Publié le 24/09/2012   |  2 réactions Partager sur Twitter Partager sur Facebook Imprimer l'article Envoyer à un confrère Réagir à l'article Enregistrer dans ma bibliothèque Reduire Agrandir

Une grande proportion d’essais cliniques portant sur de nouvelles thérapeutiques est financée par l’industrie pharmaceutique.

Ce soutien financier affecte-t-il la confiance que les praticiens accordent aux résultats de ces études ?

Souvent évoquée, cette question n’avait pas été jusqu’alors abordée scientifiquement.

C’est la raison pour laquelle Kesselheim et coll. ont tenté d’y répondre dans une étude randomisée, menée auprès de 503 médecins internistes libéraux, volontaires, recrutés par randomisation.

À ces praticiens ont été présentés les 27 résumés (abstracts) décrivant le protocole et les résultats d’essais cliniques fictifs concernant 3 médicaments imaginaires destinés au traitement de patients dyslipidémiques (intolérants aux statines), diabétiques (mal contrôlés par les hypoglycémiants oraux et refusant l’insulinothérapie) ou coronariens pluritronculaires, non revascularisables (déjà traités de façon optimale notamment par les bêtabloquants).

Trois niveaux de rigueur et trois types de financement

La rigueur méthodologique de ces essais cliniques randomisés, était qualifiée de grande (double-aveugle, 5 322 patients, suivi : 36 mois), moyenne (simple aveugle, 964 patients, suivi : 12 mois) ou faible (étude ouverte, 483 patients, suivi : 4 mois) ; de plus, l’origine du financement de chaque essai était précisé, à savoir industrie pharmaceutique, NIH (National Institutes of Health, célèbre centre de recherche aux Etats-Unis) ou absence de mention de l’origine du soutien financier.
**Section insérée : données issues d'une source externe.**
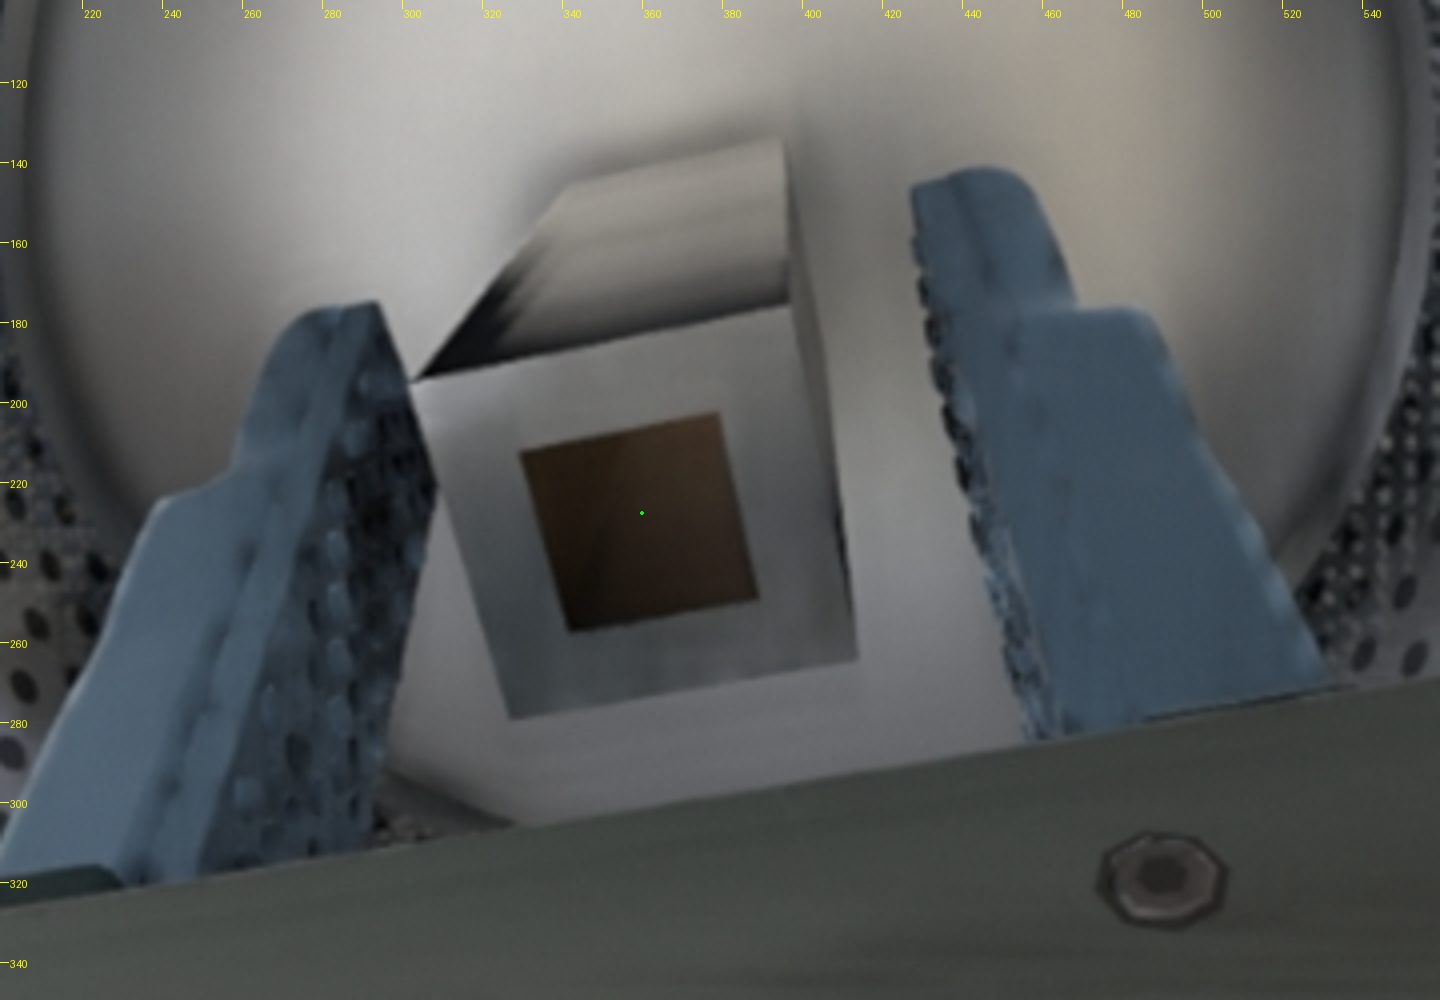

Pour ces 2 facteurs (rigueur et financement), l’une des 3 variations possibles sus-citées a été sélectionnée par randomisation puis incluse dans les 27 abstracts (chacune des 3 médications, ayant ainsi fait l’objet de 9 abstracts).

Un questionnaire proposé aux médecins évaluait leur appréciation du degré de rigueur méthodologique, leur confiance dans les résultats de l’étude et en conséquence, leur intention de prescrire possiblement le médicament.

Les 269 médecins (53,5 %) qui ont répondu au questionnaire ont apprécié correctement le degré de rigueur méthodologique. Ils ont déclaré être moins enclins à prescrire un médicament testé dans un essai de faible rigueur méthodologique que dans un essai de degré de rigueur moyen (odds ratio [OR] 0,64; intervalle de confiance [IC] 95 % [0,46 à 0,89]; p = 0,008) ; dans cette même logique, ils ont dit être plus enclins à prescrire une médication testée dans un essai de grande rigueur méthodologique que dans un essai de degré de rigueur moyen (OR 3,07; IC 95 %, [2,18 à 4,32]; p <0,001).

Le NIH mieux considéré que l’industrie

Comparé à l’absence d’information sur le financement, la mention d’un financement par l’ industrie pharmaceutique conduisait les médecins à attribuer à l’essai une valeur méthodologique moindre (OR 0,63; IC 95 % [0,46 à 0,87]; p = 0,006), à avoir moins confiance en ses résultats (OR 0,71; IC 95% [0,51 à 0,98]; p = 0,04) ; ils signalaient ensuite être moins tentés de prescrire la drogue hypothétique concernée (OR 0,68; IC 95 %[ 0,49 à 0,94]; p = 0,02).

Enfin, les médecins se disaient deux fois moins disposés à prescrire un médicament évalué dans un essai financé par l’industrie pharmaceutique (vs financé par le NIH) (OR 0,52; IC 95% [0,37 à 0,71]; p <0,001) et ce, quel que soit le niveau de rigueur méthodologique.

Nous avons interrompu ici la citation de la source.